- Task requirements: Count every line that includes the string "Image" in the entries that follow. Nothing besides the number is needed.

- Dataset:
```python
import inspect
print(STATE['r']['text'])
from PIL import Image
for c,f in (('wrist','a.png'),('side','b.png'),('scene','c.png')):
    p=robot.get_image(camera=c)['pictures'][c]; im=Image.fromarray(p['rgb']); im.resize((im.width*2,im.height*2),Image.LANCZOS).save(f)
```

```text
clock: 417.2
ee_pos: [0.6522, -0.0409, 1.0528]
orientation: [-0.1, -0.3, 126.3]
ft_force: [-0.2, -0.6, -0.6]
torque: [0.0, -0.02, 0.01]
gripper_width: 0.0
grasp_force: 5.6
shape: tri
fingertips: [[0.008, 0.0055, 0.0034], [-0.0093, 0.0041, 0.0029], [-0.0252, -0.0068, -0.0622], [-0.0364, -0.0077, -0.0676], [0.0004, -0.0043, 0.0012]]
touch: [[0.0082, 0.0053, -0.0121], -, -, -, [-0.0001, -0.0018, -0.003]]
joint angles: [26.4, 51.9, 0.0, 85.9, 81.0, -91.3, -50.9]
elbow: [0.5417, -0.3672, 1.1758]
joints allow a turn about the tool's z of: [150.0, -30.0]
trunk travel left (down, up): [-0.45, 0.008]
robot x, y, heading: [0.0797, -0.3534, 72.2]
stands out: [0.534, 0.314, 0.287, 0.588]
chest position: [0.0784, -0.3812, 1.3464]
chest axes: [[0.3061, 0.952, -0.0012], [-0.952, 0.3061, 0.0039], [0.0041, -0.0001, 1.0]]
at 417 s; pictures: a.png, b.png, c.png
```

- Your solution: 2